The final section of the court’s published opinion looks into Mercurio and Cats and Dogs’ serious allegation that Yelp “or individuals acting on behalf of Yelp have written reviews of business on Yelp”. Mercurio relates a story in which, while speaking to a member of Yelp’s sales team about his own advertising on Yelp’s site, he was told that Yelp had just fired several employees who were running a review scam inside the company.

But since all we have is Mercurio’s word, the story remains a colourful anecdote and not credible evidence.

A Harvard Business School report last year, called “Fake It Till You Make It: Reputation, Competition, and Yelp Review Fraud” by Michael Luca and Georgios Zervas, highlighted the extent of review fraud on Yelp, looking at the extent of fraud perpetrated not by Yelp, but by business owners. The report found that 16% of Yelp reviews were deemed fraudulent and were flagged by Yelp’s algorithm.

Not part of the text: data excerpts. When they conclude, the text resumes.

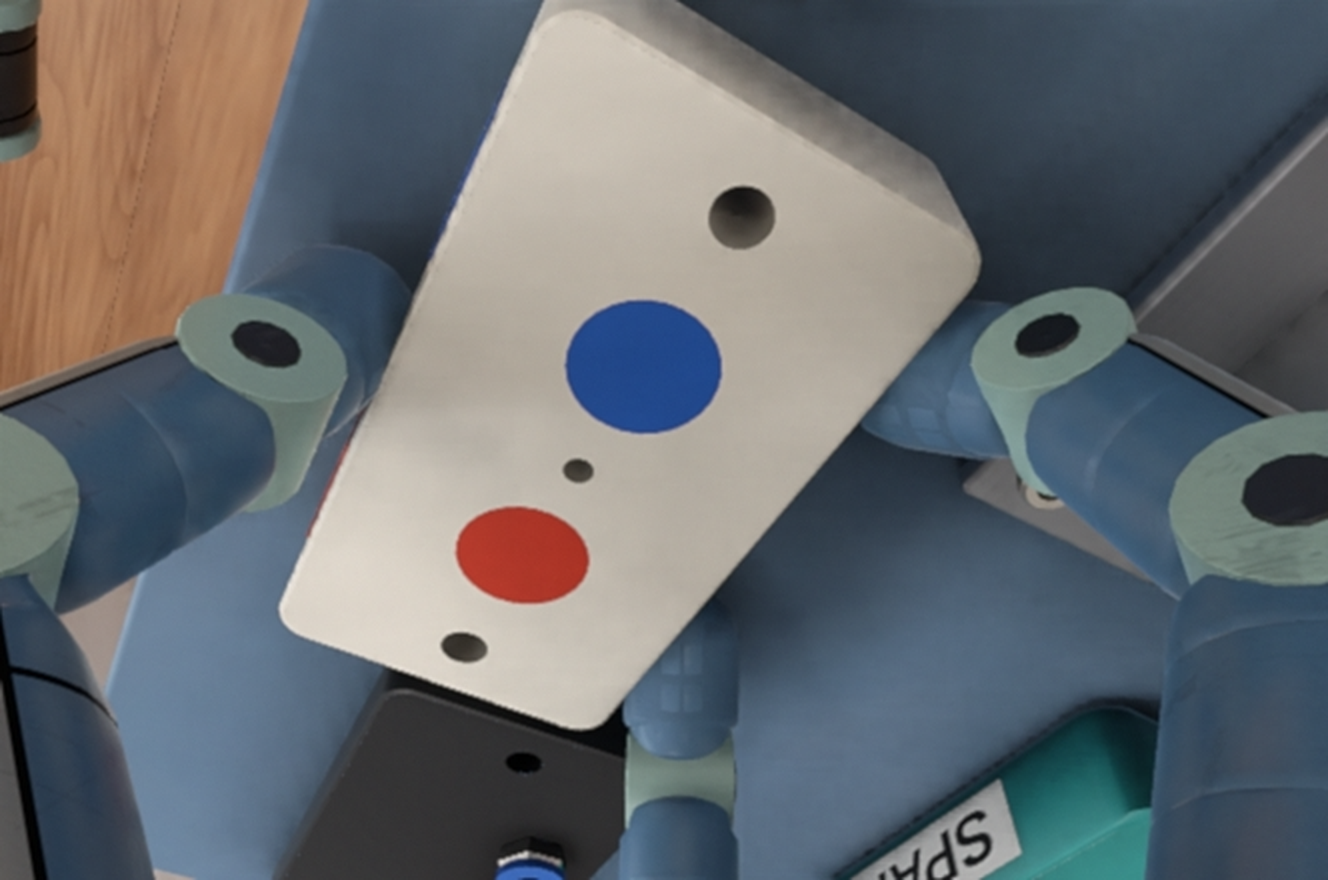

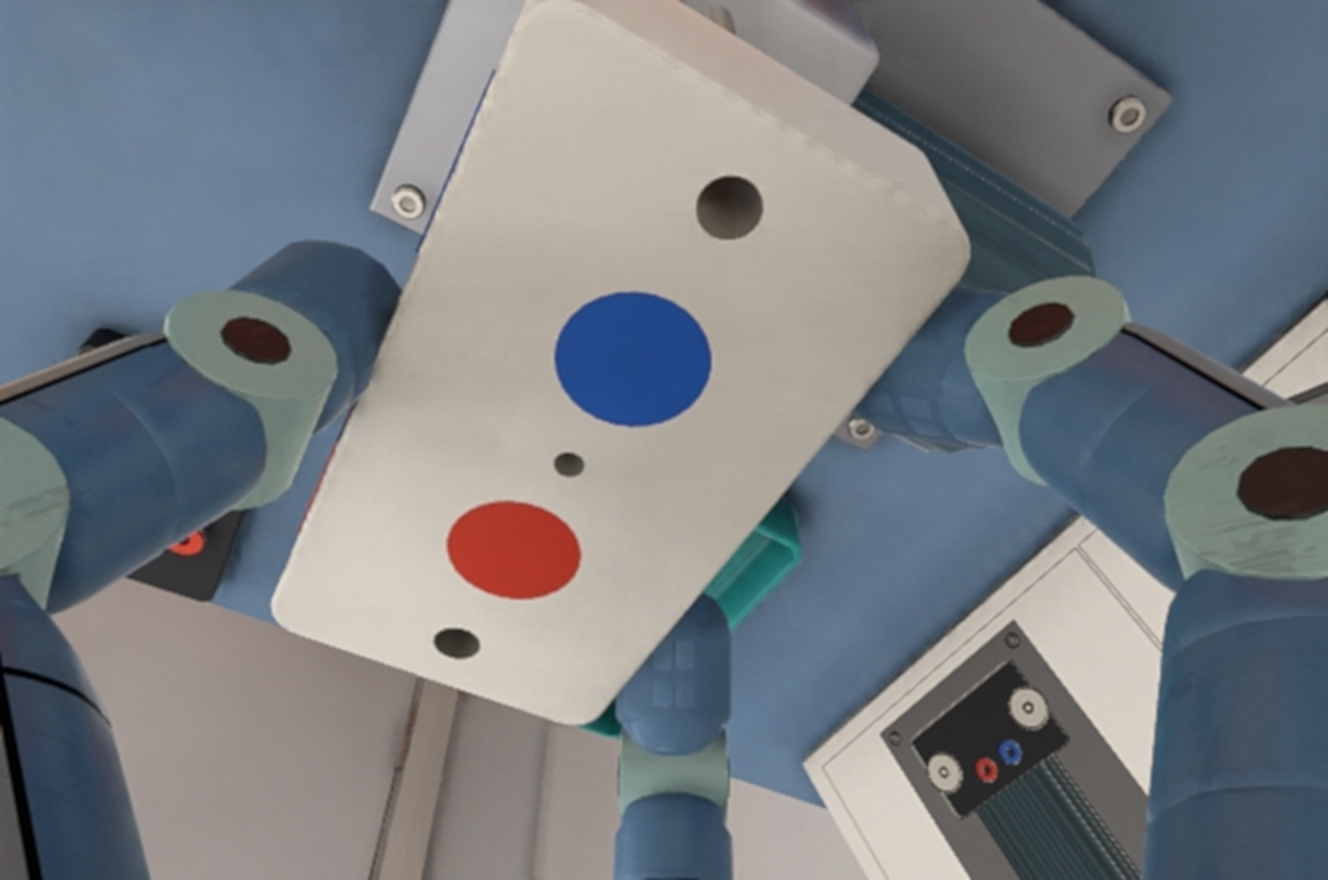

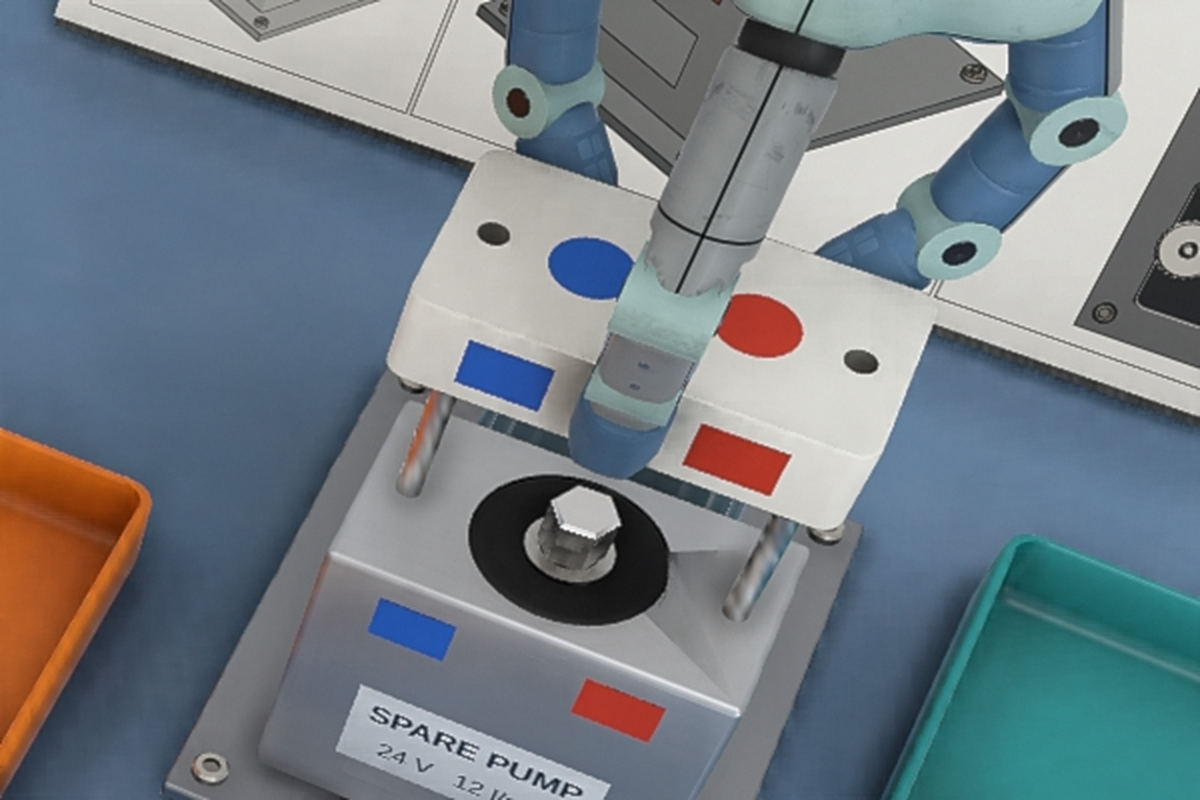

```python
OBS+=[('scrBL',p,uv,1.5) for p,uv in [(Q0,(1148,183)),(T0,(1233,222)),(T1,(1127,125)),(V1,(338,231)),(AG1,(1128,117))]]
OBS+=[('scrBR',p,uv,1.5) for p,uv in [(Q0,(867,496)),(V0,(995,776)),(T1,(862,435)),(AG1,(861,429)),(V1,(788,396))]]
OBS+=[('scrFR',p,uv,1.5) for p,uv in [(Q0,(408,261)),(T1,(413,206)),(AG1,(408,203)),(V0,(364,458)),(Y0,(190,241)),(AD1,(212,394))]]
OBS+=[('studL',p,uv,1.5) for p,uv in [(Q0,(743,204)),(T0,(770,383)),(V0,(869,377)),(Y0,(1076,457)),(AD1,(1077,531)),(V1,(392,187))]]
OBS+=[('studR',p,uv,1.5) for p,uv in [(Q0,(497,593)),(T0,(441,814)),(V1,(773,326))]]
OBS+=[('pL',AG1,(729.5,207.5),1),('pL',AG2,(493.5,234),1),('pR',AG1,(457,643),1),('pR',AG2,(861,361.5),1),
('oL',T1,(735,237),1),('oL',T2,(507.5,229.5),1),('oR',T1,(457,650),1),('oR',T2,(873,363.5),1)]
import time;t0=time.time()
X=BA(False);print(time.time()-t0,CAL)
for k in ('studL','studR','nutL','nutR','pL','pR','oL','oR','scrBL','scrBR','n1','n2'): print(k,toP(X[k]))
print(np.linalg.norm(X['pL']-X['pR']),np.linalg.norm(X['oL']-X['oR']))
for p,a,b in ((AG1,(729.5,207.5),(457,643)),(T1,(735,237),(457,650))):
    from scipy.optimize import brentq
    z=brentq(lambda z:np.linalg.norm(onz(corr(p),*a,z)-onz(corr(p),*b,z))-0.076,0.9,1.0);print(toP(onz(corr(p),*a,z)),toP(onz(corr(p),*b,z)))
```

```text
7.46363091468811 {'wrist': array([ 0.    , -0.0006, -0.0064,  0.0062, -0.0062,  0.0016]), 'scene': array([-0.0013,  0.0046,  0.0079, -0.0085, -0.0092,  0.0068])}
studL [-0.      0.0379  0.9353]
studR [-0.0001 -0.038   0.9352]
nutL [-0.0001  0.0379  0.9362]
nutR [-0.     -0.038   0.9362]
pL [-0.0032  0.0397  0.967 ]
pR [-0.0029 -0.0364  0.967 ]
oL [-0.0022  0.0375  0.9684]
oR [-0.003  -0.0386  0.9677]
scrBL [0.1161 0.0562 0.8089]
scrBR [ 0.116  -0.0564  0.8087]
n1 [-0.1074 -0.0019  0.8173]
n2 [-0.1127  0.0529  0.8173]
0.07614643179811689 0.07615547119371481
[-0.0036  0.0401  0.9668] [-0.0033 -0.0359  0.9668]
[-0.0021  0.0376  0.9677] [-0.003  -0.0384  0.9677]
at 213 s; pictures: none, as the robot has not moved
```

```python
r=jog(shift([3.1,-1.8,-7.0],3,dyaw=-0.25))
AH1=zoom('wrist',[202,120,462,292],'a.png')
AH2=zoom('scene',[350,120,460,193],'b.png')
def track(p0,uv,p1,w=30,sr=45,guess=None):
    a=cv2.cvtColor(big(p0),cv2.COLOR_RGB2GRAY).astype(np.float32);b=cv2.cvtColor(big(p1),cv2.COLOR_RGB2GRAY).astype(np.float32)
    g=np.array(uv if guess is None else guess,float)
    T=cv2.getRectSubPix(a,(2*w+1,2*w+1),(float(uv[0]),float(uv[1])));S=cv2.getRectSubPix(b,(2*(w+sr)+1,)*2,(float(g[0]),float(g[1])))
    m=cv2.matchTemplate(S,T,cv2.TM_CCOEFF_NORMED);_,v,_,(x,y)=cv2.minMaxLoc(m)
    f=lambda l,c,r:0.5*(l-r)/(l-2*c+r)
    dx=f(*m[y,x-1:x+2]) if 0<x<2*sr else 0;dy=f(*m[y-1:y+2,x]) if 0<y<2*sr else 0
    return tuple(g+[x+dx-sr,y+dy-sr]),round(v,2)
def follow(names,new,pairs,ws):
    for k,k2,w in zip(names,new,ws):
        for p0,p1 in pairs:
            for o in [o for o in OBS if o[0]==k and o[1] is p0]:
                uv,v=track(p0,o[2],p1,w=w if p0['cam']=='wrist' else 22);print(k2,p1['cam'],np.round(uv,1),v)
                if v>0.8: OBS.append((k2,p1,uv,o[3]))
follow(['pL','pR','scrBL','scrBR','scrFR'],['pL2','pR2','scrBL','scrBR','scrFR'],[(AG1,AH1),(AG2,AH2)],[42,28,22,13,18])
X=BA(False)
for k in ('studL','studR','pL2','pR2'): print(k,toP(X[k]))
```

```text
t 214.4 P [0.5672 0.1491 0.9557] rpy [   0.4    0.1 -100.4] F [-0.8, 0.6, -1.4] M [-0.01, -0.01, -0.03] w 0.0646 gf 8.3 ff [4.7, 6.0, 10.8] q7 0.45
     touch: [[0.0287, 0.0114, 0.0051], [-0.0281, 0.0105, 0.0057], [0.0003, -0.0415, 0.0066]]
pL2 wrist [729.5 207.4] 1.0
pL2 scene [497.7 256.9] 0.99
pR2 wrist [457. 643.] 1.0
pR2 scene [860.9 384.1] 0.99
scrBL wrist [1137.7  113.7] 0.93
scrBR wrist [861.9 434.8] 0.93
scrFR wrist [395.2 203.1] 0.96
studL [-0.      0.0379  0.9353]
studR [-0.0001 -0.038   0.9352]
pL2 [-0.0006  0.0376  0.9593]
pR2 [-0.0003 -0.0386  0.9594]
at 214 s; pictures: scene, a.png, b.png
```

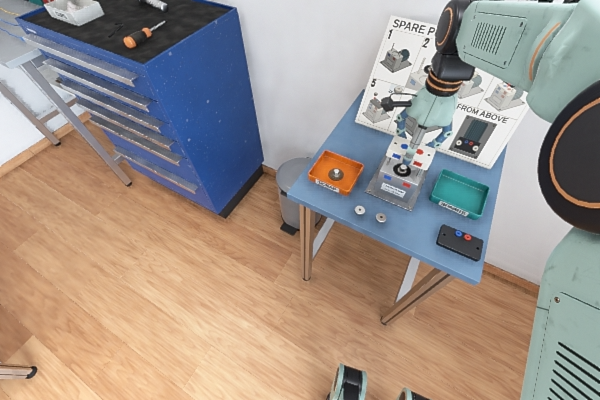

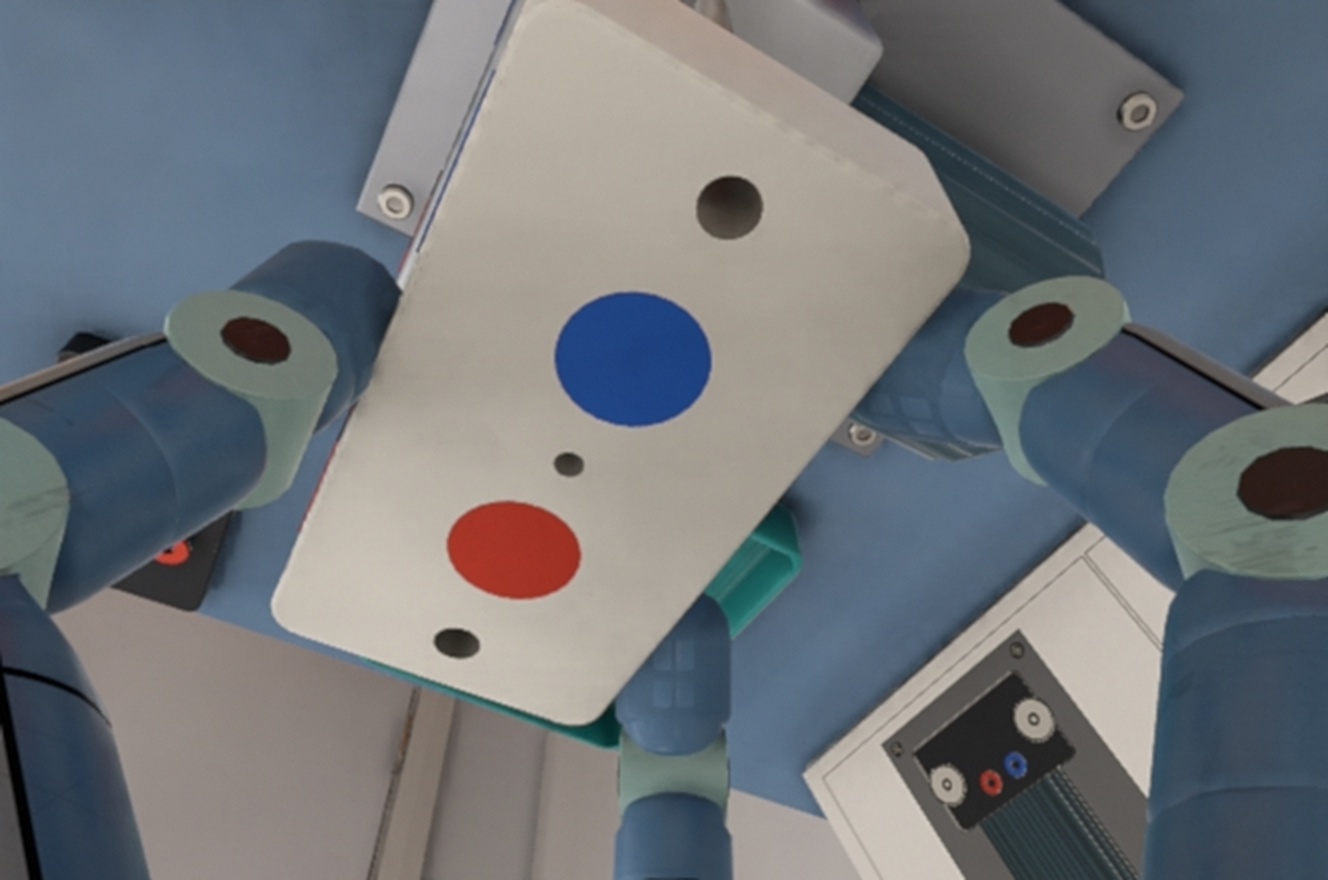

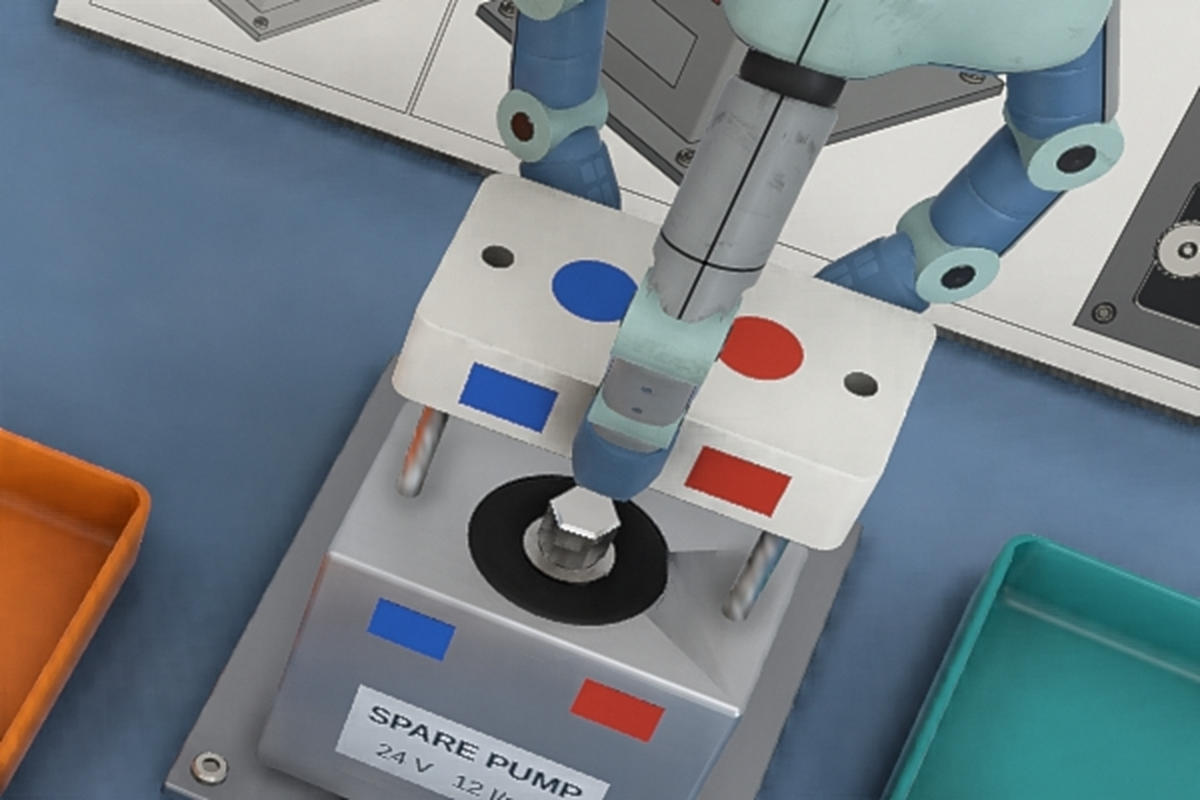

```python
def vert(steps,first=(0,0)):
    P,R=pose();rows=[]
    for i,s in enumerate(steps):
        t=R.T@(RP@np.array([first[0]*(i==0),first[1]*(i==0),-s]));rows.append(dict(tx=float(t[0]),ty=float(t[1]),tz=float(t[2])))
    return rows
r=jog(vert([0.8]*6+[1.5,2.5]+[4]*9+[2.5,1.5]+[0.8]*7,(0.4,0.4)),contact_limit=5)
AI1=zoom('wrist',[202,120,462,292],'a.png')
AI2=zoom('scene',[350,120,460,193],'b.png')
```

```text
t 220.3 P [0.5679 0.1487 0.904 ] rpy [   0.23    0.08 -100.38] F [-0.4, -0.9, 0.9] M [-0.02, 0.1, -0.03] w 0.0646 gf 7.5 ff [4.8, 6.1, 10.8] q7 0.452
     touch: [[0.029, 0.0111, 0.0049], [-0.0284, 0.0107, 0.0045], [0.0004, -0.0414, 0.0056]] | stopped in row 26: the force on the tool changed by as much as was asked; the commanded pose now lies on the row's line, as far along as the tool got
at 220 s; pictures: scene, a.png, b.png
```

Yelp has held this report up as proof that it operates in good faith, with the onus mainly on the fraudulent behaviour of business owners who find it necessary to try and game Yelp’s system. But the report’s authors write that their study “casts light on the economic incentives that lead organizations to violate ethical norms,” without assuming that these incentives apply equally to Yelp itself.

A Reddit thread the other day featured testimonials from both business owners who claim to have been solicited (not to say extorted) by Yelp’s advertising team and several others who claim that purchasing advertising through Yelp has either helped their business or that they could detect no effect for good or ill from the practice. Another said that he had seen a boost in his rating since taking out advertising with the company, albeit perhaps because “the ads brought more traffic to my site”.

For at least the short term, Yelp is under a microscope. Although a court has cleared its name and essentially said that its treatment of these plaintiffs is perfectly lawful, the eyes of the internet will be upon Yelp for at least a little while, to ensure that its rhetoric about “trust” and “community” matches its actions. But you can’t help but think that the California ruling has emboldened Yelp to pursue business as usual, and that they’ll likely expand on that behaviour just as they expand internationally.

Publishing fraudulent reviews is a serious enough charge. Obviously, there’s a difference between idiot reviewers who leave a one-star review for an oyster restaurant that begins, “I hate oysters,” and the organized labour of astroturfers (freelance writers who are often paid as little as 25 cents per review to help manipulate ratings without getting weeded out by Yelp’s algorithm).

For all the internet anger against the court ruling, Yelp quite rightly points out that the court system has repeatedly dismissed cases which allege that Yelp regularly extorts businesses via advertising or that it otherwise manipulates ratings.

But where the mask was only slipping before, now it’s off. Yelp, like every internet business whose product is information, relies on leveraging its user-supplied information for advertising purposes in order to survive. In fact, Yelp is advertising, full stop. Why anyone ever thought otherwise is a mystery.